En la interesante introducción a estos textos buscados y escogidos por Enric March, fragmentos literarios y crónicas periodísticas, se habla de unos habitantes de familias trabajadoras que “demasiado a menudo eran vistos como individuos marginales que no hacían nada para escapar a su condición”. En este sentido, un artículo de El Correo Catalán consideraba el barrio como una “concreción del inframundo barcelonés” que había que hacer desaparecer. A los ojos del generalísimo Franco, según el mismo diario, las barracas “desdicen la grandeza de Barcelona, y del civismo y laboriosidad de sus hijos”. Por su parte, un informe de la Obra de la Parroquia de San Félix Africano, de 1950-51, se refiere a un ambiente de odio. El obrero “odia su vida”, “no tiene paz interior”. La Obra se muestra preocupada: el Somorrostro alienta la “promiscuidad más que vergonzosa” y es “escenario de sensualidades precoces”. También, pese a sus prejuicios, intenta aportar salud y educación.
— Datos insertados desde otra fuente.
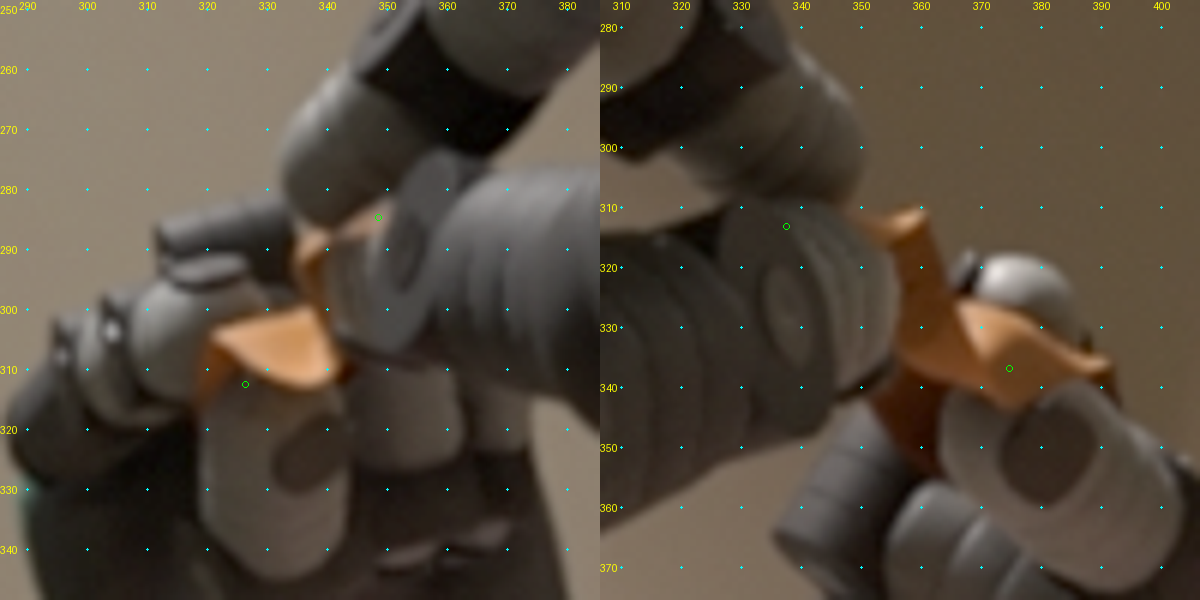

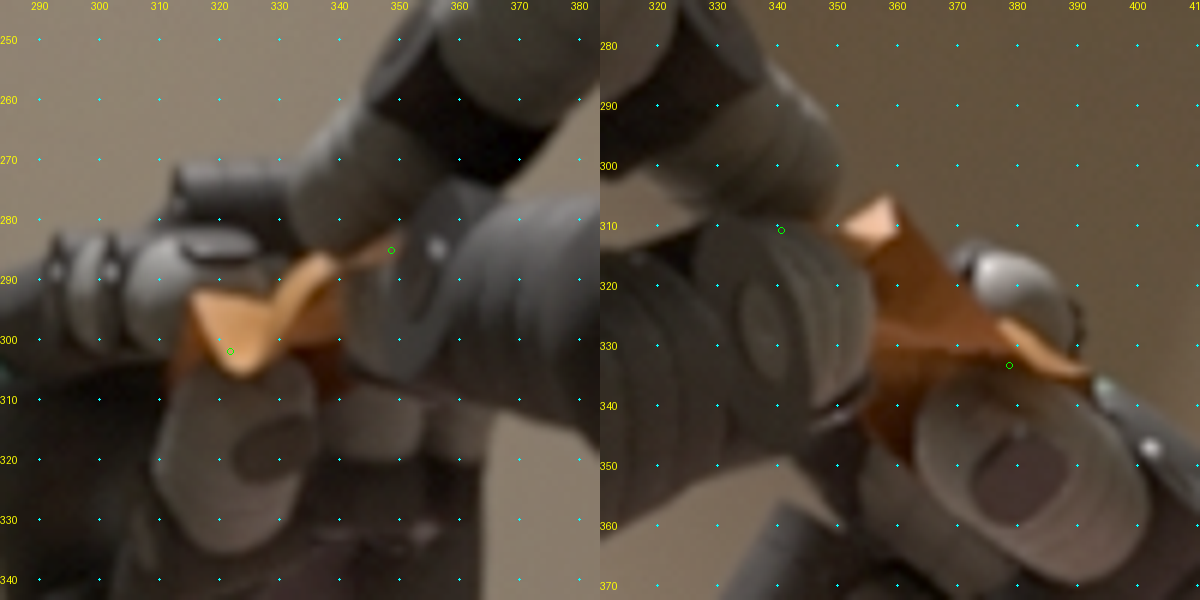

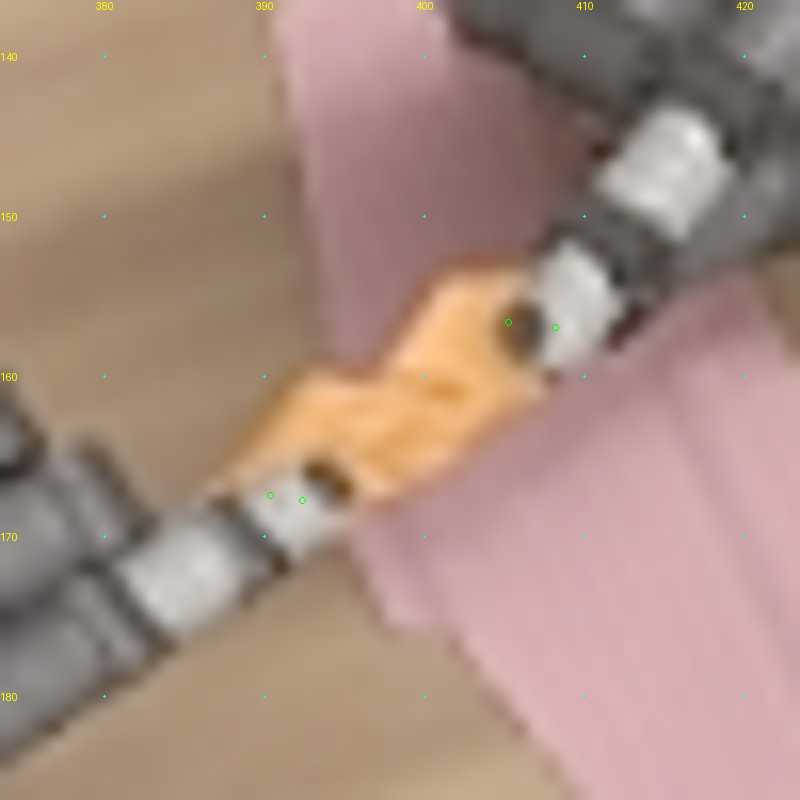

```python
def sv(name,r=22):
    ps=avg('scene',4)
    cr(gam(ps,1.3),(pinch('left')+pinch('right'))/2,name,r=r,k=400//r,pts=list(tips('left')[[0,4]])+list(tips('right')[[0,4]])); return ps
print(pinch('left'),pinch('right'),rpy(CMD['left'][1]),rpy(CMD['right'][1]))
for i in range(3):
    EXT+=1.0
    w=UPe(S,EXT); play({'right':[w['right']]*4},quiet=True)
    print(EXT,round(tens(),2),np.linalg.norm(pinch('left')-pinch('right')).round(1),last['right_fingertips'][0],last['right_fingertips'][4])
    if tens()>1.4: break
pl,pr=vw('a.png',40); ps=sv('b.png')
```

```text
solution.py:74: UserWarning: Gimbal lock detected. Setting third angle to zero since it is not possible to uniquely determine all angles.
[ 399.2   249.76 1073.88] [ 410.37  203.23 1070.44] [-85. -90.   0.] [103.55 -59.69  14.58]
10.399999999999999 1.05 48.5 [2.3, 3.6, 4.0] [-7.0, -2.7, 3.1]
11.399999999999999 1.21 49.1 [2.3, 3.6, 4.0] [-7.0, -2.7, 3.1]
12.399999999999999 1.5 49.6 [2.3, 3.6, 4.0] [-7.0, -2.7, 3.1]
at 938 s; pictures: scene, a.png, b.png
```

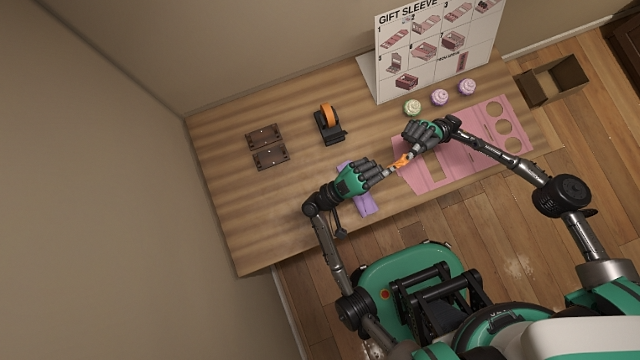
La otra gran idea es particular, literaria: a los autores citados se añaden Juan y Luis Goytisolo, Josep Maria Carandell, Juan Marsé, Blai Bonet, David Castillo, Sergio Vila-Sanjuán, Manuel Vázquez Montalbán, Joaquim Muntañola, Arturo Llopis, Antonio Rabinad, Xavier Benguerel, José Hierro y Terenci Moix. Cada uno a su manera, con respeto o estupor, con naturalidad o morboso interés por lo marginal, nos incluye en ese paisaje a fuerza de detalles: “En la barraca próxima al albañal, un niño gateaba por la arena, con el pie ligado a una cuerda a la puerta de su casa” (Juan Goytisolo).

Foto: Jacques Léonard

Foto: Archivo familia Jacques Léonard.

La calidad de las fotografías –Joan Colom, Ignasi Marroyo, Jordi Pujol, François Papinaud, Josep Brangulí, Nicholas Jacobs, Colita, Agustí Centelles, Jacques Léonard– y la diversidad de los textos forman un mapa de luz y sonidos: las radios que suenan desde todas aquellas casetas construidas, en algunos casos, con sólido ladrillo, otras con lo que se tuviera a mano. Cuartos sin ventanas o con rendijas. La jovencita que espía desde su ventanuco al vecino que se afeita (Mercè Rodoreda), el sol que cae a plomo y los hombres con gorros hechos de papel de periódico. Niños con mocos y semidesnudos, y señores y jerarquías. Gente que vive de contrabando y muchachas como Carmen Amaya camino de la fuente. El rasgueo de una guitarra bajo el sol.

En 1957 se comenzó a arrasar aquel mundo de exiliados en nombre de “una gran obra urbanística con proyección social”, el citado paseo Marítimo, que en su primera fase se tragó las barracas más próximas a la Barceloneta, y en 1966 llegó la destrucción final con motivo de una exhibición militar. La gente fue enviada a Badalona, al barrio de Sant Roc, todavía en construcción. Una filmación de Carles Barba muestra un simulacro de desembarco naval en aquellas playas ya arrasadas.

Por allí encima hoy nos paseamos.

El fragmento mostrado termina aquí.